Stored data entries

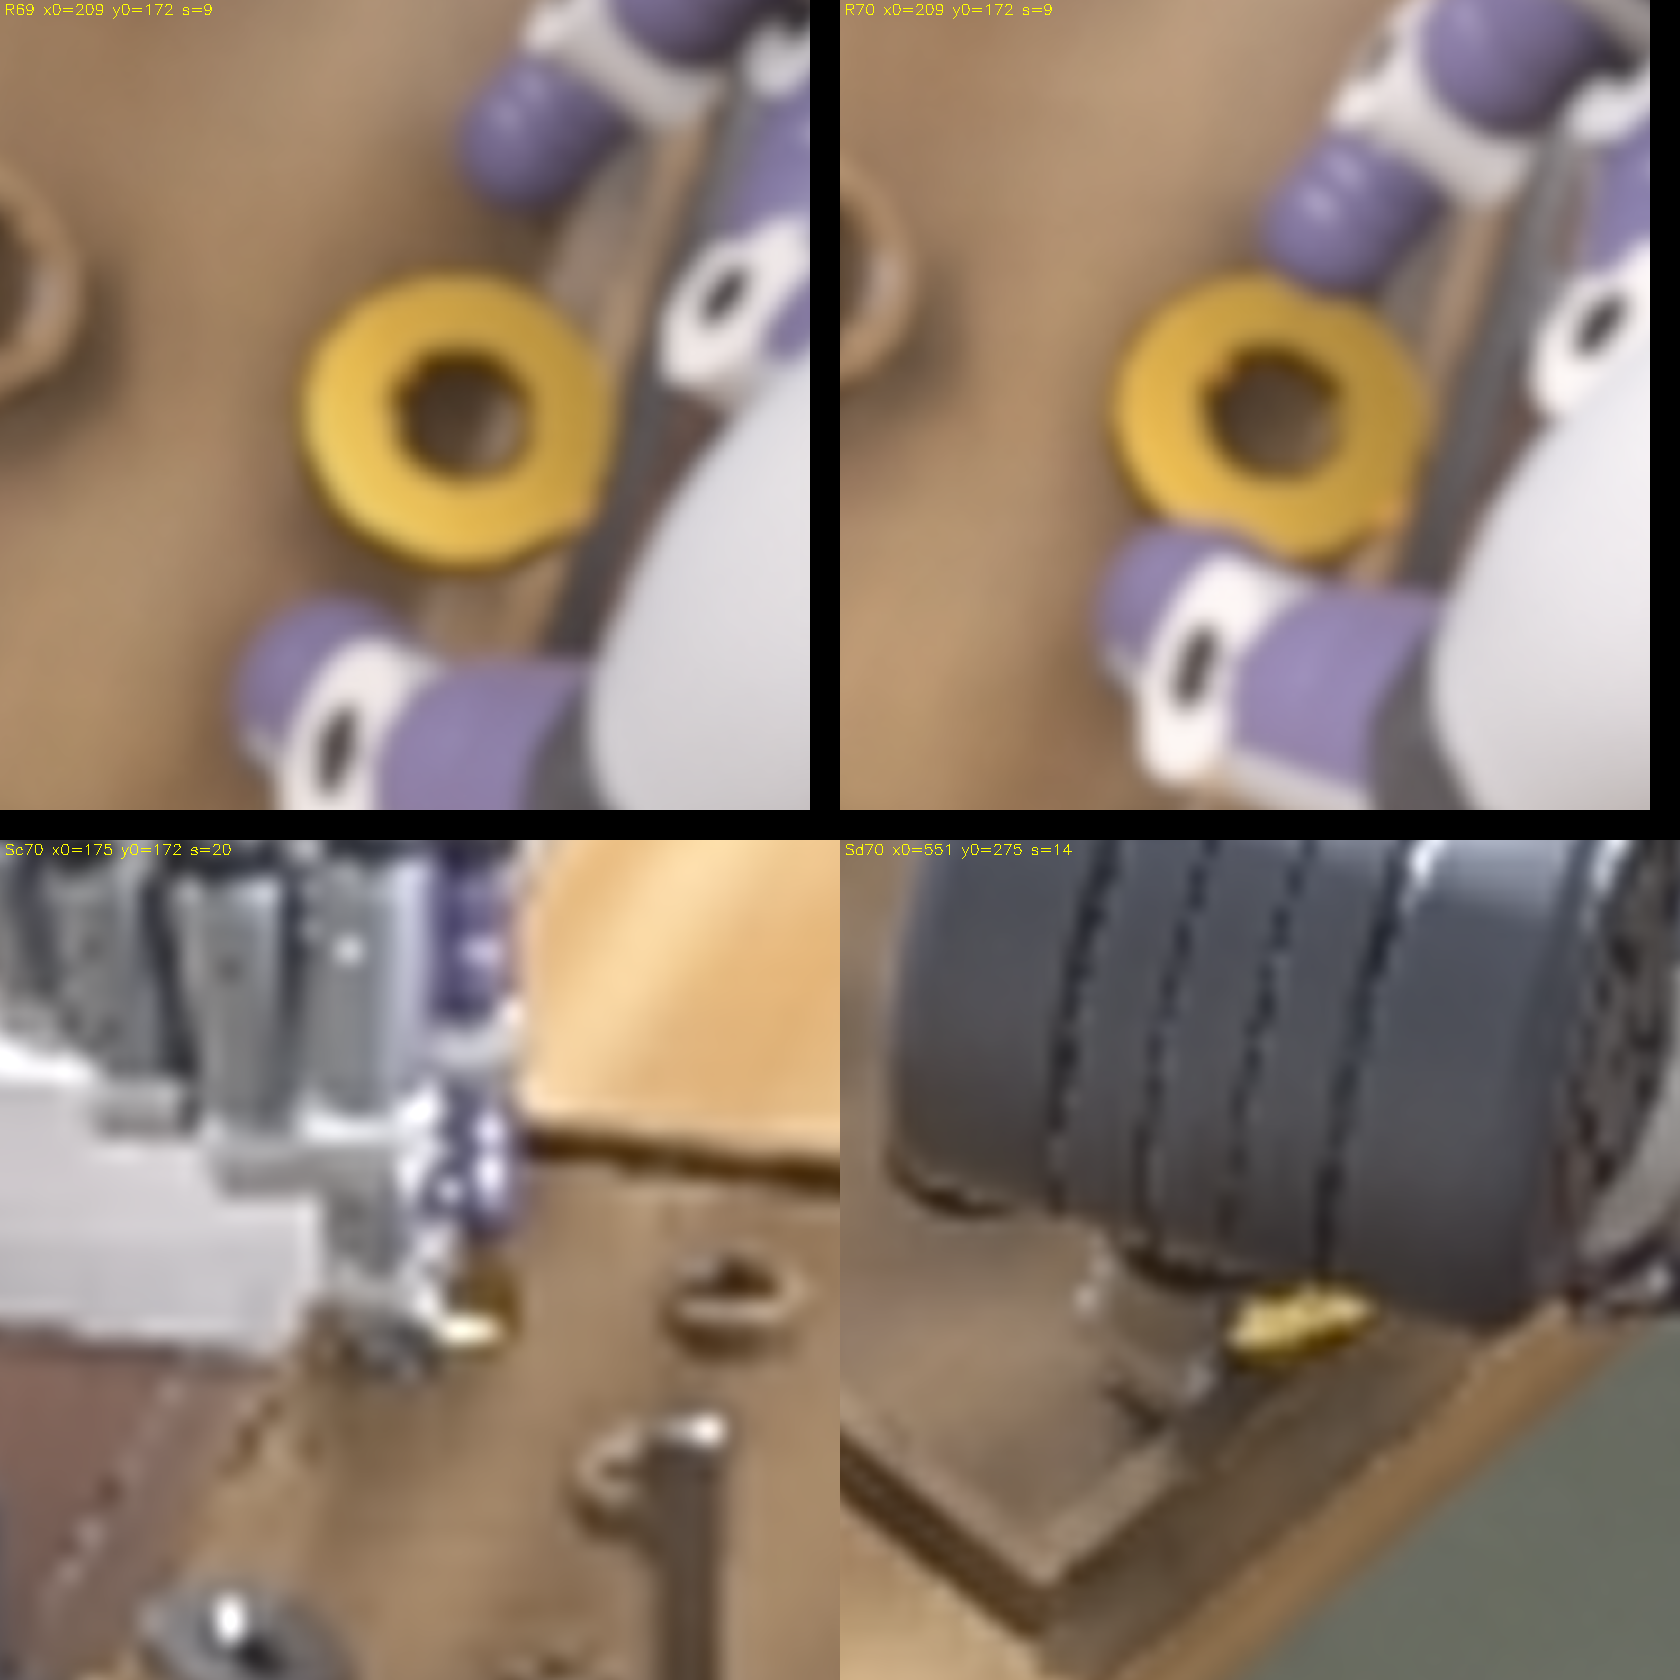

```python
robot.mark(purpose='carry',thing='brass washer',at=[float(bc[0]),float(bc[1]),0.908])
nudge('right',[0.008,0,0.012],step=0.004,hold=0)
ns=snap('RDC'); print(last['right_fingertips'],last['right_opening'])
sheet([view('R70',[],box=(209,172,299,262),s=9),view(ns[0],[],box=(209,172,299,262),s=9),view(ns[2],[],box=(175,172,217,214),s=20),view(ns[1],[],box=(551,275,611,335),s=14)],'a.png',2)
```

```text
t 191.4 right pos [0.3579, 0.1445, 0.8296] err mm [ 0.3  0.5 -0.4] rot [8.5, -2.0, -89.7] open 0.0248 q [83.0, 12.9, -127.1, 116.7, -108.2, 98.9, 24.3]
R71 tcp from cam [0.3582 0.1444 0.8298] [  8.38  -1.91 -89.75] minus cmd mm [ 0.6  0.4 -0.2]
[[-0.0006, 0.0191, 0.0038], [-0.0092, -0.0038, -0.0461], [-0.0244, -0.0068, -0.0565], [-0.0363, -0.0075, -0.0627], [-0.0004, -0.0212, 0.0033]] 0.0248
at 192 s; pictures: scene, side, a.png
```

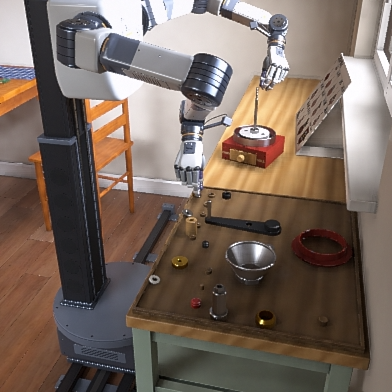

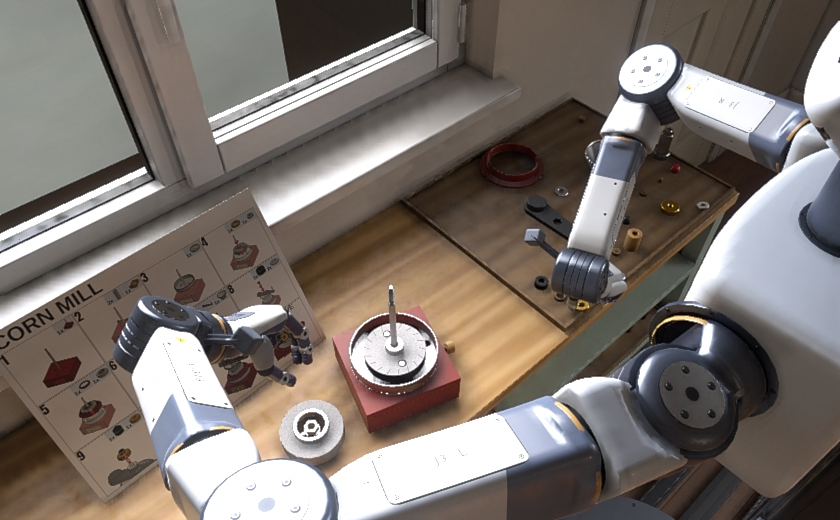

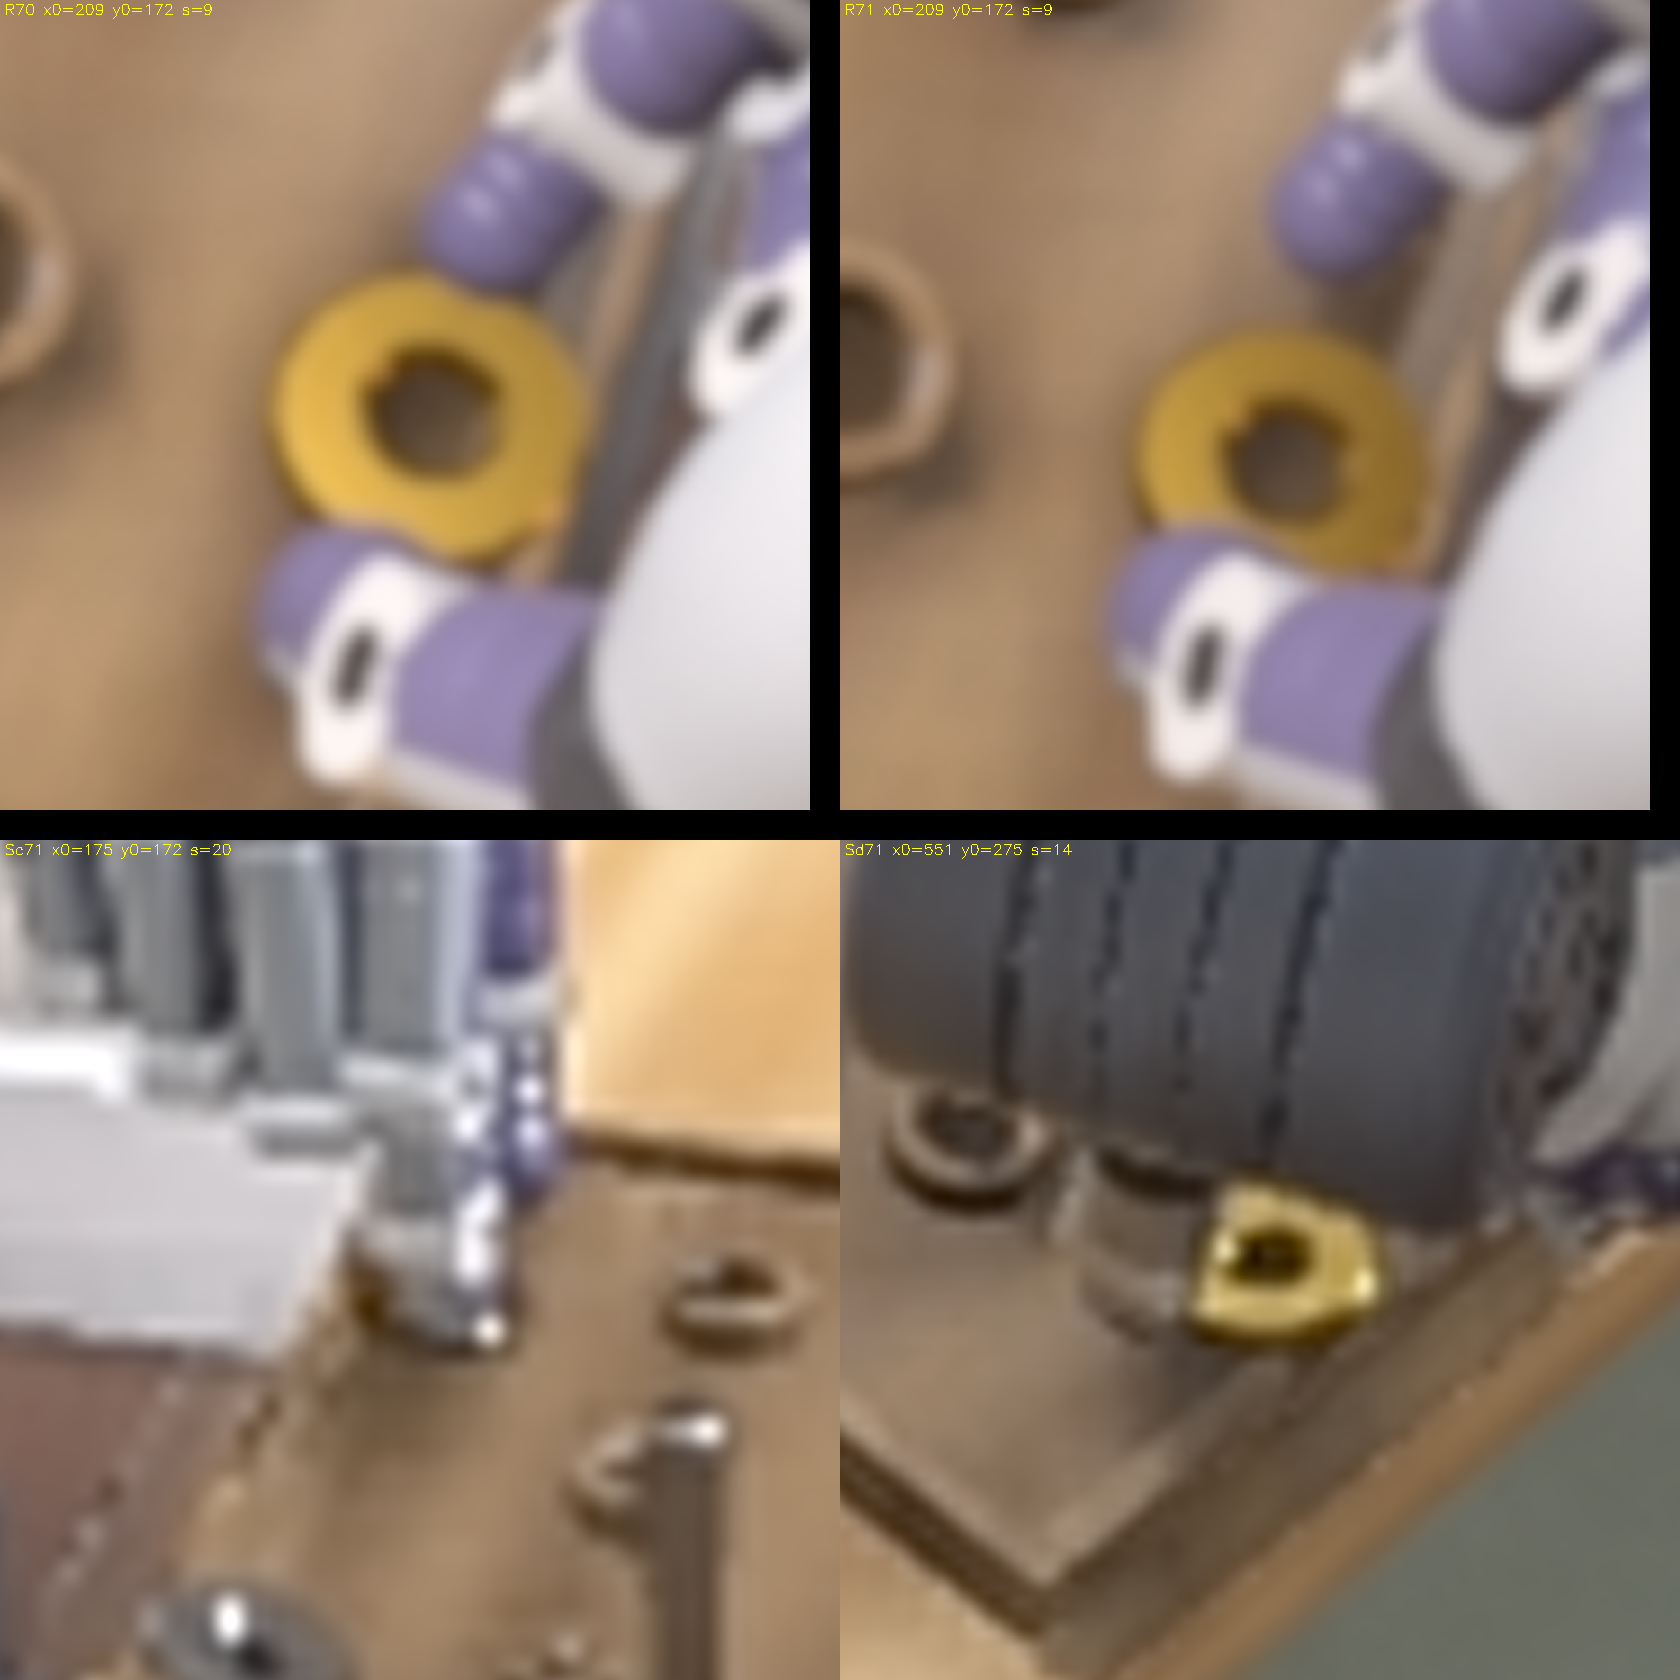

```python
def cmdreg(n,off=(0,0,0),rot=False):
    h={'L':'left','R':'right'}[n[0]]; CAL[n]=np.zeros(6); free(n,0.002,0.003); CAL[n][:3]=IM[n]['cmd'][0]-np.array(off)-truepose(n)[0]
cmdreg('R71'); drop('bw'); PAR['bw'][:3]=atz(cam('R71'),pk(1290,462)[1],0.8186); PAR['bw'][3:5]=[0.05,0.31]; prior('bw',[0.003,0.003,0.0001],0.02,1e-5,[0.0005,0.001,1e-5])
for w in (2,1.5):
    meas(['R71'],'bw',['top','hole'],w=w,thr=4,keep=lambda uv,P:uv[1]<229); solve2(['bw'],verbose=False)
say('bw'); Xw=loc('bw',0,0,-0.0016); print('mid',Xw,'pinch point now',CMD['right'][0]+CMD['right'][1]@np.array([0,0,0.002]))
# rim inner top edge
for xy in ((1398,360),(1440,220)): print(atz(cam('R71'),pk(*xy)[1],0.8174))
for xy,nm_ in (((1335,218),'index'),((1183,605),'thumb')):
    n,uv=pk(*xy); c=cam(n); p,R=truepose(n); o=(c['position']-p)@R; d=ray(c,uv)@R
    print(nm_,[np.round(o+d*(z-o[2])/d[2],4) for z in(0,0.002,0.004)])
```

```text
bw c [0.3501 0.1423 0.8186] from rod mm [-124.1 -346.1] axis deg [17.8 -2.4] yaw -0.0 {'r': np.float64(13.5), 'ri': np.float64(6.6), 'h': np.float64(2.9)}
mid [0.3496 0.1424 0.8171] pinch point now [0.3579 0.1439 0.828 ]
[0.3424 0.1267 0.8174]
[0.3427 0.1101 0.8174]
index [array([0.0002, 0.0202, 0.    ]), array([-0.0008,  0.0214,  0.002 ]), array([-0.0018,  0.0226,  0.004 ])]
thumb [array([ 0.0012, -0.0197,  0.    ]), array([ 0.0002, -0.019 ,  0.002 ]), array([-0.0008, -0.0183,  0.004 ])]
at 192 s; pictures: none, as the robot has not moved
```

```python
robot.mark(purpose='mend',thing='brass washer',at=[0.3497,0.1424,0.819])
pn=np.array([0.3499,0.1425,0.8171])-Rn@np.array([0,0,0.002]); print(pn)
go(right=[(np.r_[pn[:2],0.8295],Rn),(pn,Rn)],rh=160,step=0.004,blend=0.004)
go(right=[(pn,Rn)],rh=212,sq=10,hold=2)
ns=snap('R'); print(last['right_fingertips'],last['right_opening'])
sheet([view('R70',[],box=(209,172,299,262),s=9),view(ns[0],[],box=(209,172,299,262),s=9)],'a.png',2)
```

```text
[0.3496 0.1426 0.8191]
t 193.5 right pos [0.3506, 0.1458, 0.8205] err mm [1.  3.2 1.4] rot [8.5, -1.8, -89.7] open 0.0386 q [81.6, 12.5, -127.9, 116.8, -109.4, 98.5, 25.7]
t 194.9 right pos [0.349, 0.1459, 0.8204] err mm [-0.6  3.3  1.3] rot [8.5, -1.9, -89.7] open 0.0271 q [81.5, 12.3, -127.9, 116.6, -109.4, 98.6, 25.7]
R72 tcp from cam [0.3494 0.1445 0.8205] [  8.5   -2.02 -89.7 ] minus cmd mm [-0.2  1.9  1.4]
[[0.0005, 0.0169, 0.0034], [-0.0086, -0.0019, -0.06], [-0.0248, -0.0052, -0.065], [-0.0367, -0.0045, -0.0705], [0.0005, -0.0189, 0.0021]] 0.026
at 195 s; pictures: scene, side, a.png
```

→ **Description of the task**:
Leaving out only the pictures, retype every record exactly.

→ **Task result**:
```python
robot.mark(purpose='carry',thing='brass washer',at=[float(bc[0]),float(bc[1]),0.908])
nudge('right',[0.008,0,0.012],step=0.004,hold=0)
ns=snap('RDC'); print(last['right_fingertips'],last['right_opening'])
sheet([view('R70',[],box=(209,172,299,262),s=9),view(ns[0],[],box=(209,172,299,262),s=9),view(ns[2],[],box=(175,172,217,214),s=20),view(ns[1],[],box=(551,275,611,335),s=14)],'a.png',2)
```

```text
t 191.4 right pos [0.3579, 0.1445, 0.8296] err mm [ 0.3  0.5 -0.4] rot [8.5, -2.0, -89.7] open 0.0248 q [83.0, 12.9, -127.1, 116.7, -108.2, 98.9, 24.3]
R71 tcp from cam [0.3582 0.1444 0.8298] [  8.38  -1.91 -89.75] minus cmd mm [ 0.6  0.4 -0.2]
[[-0.0006, 0.0191, 0.0038], [-0.0092, -0.0038, -0.0461], [-0.0244, -0.0068, -0.0565], [-0.0363, -0.0075, -0.0627], [-0.0004, -0.0212, 0.0033]] 0.0248
at 192 s; pictures: scene, side, a.png
```




```python
def cmdreg(n,off=(0,0,0),rot=False):
    h={'L':'left','R':'right'}[n[0]]; CAL[n]=np.zeros(6); free(n,0.002,0.003); CAL[n][:3]=IM[n]['cmd'][0]-np.array(off)-truepose(n)[0]
cmdreg('R71'); drop('bw'); PAR['bw'][:3]=atz(cam('R71'),pk(1290,462)[1],0.8186); PAR['bw'][3:5]=[0.05,0.31]; prior('bw',[0.003,0.003,0.0001],0.02,1e-5,[0.0005,0.001,1e-5])
for w in (2,1.5):
    meas(['R71'],'bw',['top','hole'],w=w,thr=4,keep=lambda uv,P:uv[1]<229); solve2(['bw'],verbose=False)
say('bw'); Xw=loc('bw',0,0,-0.0016); print('mid',Xw,'pinch point now',CMD['right'][0]+CMD['right'][1]@np.array([0,0,0.002]))
# rim inner top edge
for xy in ((1398,360),(1440,220)): print(atz(cam('R71'),pk(*xy)[1],0.8174))
for xy,nm_ in (((1335,218),'index'),((1183,605),'thumb')):
    n,uv=pk(*xy); c=cam(n); p,R=truepose(n); o=(c['position']-p)@R; d=ray(c,uv)@R
    print(nm_,[np.round(o+d*(z-o[2])/d[2],4) for z in(0,0.002,0.004)])
```

```text
bw c [0.3501 0.1423 0.8186] from rod mm [-124.1 -346.1] axis deg [17.8 -2.4] yaw -0.0 {'r': np.float64(13.5), 'ri': np.float64(6.6), 'h': np.float64(2.9)}
mid [0.3496 0.1424 0.8171] pinch point now [0.3579 0.1439 0.828 ]
[0.3424 0.1267 0.8174]
[0.3427 0.1101 0.8174]
index [array([0.0002, 0.0202, 0.    ]), array([-0.0008,  0.0214,  0.002 ]), array([-0.0018,  0.0226,  0.004 ])]
thumb [array([ 0.0012, -0.0197,  0.    ]), array([ 0.0002, -0.019 ,  0.002 ]), array([-0.0008, -0.0183,  0.004 ])]
at 192 s; pictures: none, as the robot has not moved
```

```python
robot.mark(purpose='mend',thing='brass washer',at=[0.3497,0.1424,0.819])
pn=np.array([0.3499,0.1425,0.8171])-Rn@np.array([0,0,0.002]); print(pn)
go(right=[(np.r_[pn[:2],0.8295],Rn),(pn,Rn)],rh=160,step=0.004,blend=0.004)
go(right=[(pn,Rn)],rh=212,sq=10,hold=2)
ns=snap('R'); print(last['right_fingertips'],last['right_opening'])
sheet([view('R70',[],box=(209,172,299,262),s=9),view(ns[0],[],box=(209,172,299,262),s=9)],'a.png',2)
```

```text
[0.3496 0.1426 0.8191]
t 193.5 right pos [0.3506, 0.1458, 0.8205] err mm [1.  3.2 1.4] rot [8.5, -1.8, -89.7] open 0.0386 q [81.6, 12.5, -127.9, 116.8, -109.4, 98.5, 25.7]
t 194.9 right pos [0.349, 0.1459, 0.8204] err mm [-0.6  3.3  1.3] rot [8.5, -1.9, -89.7] open 0.0271 q [81.5, 12.3, -127.9, 116.6, -109.4, 98.6, 25.7]
R72 tcp from cam [0.3494 0.1445 0.8205] [  8.5   -2.02 -89.7 ] minus cmd mm [-0.2  1.9  1.4]
[[0.0005, 0.0169, 0.0034], [-0.0086, -0.0019, -0.06], [-0.0248, -0.0052, -0.065], [-0.0367, -0.0045, -0.0705], [0.0005, -0.0189, 0.0021]] 0.026
at 195 s; pictures: scene, side, a.png
```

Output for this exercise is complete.